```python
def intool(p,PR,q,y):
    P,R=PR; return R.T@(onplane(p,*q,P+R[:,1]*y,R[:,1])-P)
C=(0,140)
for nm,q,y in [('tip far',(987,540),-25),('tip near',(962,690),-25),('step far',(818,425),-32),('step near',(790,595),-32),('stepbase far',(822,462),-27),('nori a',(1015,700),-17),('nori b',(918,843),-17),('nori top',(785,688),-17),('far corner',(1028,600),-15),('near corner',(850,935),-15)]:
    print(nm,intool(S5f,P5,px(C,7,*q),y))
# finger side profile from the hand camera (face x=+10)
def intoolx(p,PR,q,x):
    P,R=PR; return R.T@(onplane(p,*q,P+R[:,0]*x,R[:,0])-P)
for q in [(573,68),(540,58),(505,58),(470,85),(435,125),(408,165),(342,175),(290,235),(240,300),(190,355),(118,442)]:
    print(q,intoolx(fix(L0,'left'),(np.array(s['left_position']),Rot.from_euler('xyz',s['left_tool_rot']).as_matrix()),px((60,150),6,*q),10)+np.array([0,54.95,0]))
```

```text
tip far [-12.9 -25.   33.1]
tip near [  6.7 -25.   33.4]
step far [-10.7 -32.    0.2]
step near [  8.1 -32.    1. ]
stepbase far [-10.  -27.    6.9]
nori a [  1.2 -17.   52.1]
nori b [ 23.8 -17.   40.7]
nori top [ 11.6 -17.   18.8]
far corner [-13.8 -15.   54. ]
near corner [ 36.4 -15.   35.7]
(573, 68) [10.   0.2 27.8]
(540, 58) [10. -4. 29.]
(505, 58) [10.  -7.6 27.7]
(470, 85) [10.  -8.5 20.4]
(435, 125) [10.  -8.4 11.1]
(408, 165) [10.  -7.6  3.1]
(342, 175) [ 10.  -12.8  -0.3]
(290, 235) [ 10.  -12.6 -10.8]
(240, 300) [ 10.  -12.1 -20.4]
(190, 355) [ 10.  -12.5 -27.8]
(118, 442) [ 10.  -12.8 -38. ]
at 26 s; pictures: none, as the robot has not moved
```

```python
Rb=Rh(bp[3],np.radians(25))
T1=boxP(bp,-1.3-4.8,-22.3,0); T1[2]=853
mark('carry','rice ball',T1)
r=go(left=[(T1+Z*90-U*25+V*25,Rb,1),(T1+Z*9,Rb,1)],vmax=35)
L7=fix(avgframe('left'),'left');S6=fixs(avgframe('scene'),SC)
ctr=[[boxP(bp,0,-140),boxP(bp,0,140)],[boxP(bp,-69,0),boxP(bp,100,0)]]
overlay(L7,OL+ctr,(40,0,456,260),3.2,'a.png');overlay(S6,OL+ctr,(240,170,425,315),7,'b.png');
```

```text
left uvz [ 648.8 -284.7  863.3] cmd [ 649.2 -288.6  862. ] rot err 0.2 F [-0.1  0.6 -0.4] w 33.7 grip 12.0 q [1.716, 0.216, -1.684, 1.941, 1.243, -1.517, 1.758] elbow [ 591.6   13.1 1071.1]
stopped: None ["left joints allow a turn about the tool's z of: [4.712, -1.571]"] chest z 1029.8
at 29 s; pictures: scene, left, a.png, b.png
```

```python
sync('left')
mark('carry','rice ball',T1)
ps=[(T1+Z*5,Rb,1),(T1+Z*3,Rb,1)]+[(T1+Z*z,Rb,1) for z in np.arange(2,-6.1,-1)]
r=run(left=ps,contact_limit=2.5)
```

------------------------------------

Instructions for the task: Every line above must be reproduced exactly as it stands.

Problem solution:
```python
def intool(p,PR,q,y):
    P,R=PR; return R.T@(onplane(p,*q,P+R[:,1]*y,R[:,1])-P)
C=(0,140)
for nm,q,y in [('tip far',(987,540),-25),('tip near',(962,690),-25),('step far',(818,425),-32),('step near',(790,595),-32),('stepbase far',(822,462),-27),('nori a',(1015,700),-17),('nori b',(918,843),-17),('nori top',(785,688),-17),('far corner',(1028,600),-15),('near corner',(850,935),-15)]:
    print(nm,intool(S5f,P5,px(C,7,*q),y))
# finger side profile from the hand camera (face x=+10)
def intoolx(p,PR,q,x):
    P,R=PR; return R.T@(onplane(p,*q,P+R[:,0]*x,R[:,0])-P)
for q in [(573,68),(540,58),(505,58),(470,85),(435,125),(408,165),(342,175),(290,235),(240,300),(190,355),(118,442)]:
    print(q,intoolx(fix(L0,'left'),(np.array(s['left_position']),Rot.from_euler('xyz',s['left_tool_rot']).as_matrix()),px((60,150),6,*q),10)+np.array([0,54.95,0]))
```

```text
tip far [-12.9 -25.   33.1]
tip near [  6.7 -25.   33.4]
step far [-10.7 -32.    0.2]
step near [  8.1 -32.    1. ]
stepbase far [-10.  -27.    6.9]
nori a [  1.2 -17.   52.1]
nori b [ 23.8 -17.   40.7]
nori top [ 11.6 -17.   18.8]
far corner [-13.8 -15.   54. ]
near corner [ 36.4 -15.   35.7]
(573, 68) [10.   0.2 27.8]
(540, 58) [10. -4. 29.]
(505, 58) [10.  -7.6 27.7]
(470, 85) [10.  -8.5 20.4]
(435, 125) [10.  -8.4 11.1]
(408, 165) [10.  -7.6  3.1]
(342, 175) [ 10.  -12.8  -0.3]
(290, 235) [ 10.  -12.6 -10.8]
(240, 300) [ 10.  -12.1 -20.4]
(190, 355) [ 10.  -12.5 -27.8]
(118, 442) [ 10.  -12.8 -38. ]
at 26 s; pictures: none, as the robot has not moved
```

```python
Rb=Rh(bp[3],np.radians(25))
T1=boxP(bp,-1.3-4.8,-22.3,0); T1[2]=853
mark('carry','rice ball',T1)
r=go(left=[(T1+Z*90-U*25+V*25,Rb,1),(T1+Z*9,Rb,1)],vmax=35)
L7=fix(avgframe('left'),'left');S6=fixs(avgframe('scene'),SC)
ctr=[[boxP(bp,0,-140),boxP(bp,0,140)],[boxP(bp,-69,0),boxP(bp,100,0)]]
overlay(L7,OL+ctr,(40,0,456,260),3.2,'a.png');overlay(S6,OL+ctr,(240,170,425,315),7,'b.png');
```

```text
left uvz [ 648.8 -284.7  863.3] cmd [ 649.2 -288.6  862. ] rot err 0.2 F [-0.1  0.6 -0.4] w 33.7 grip 12.0 q [1.716, 0.216, -1.684, 1.941, 1.243, -1.517, 1.758] elbow [ 591.6   13.1 1071.1]
stopped: None ["left joints allow a turn about the tool's z of: [4.712, -1.571]"] chest z 1029.8
at 29 s; pictures: scene, left, a.png, b.png
```

```python
sync('left')
mark('carry','rice ball',T1)
ps=[(T1+Z*5,Rb,1),(T1+Z*3,Rb,1)]+[(T1+Z*z,Rb,1) for z in np.arange(2,-6.1,-1)]
r=run(left=ps,contact_limit=2.5)
```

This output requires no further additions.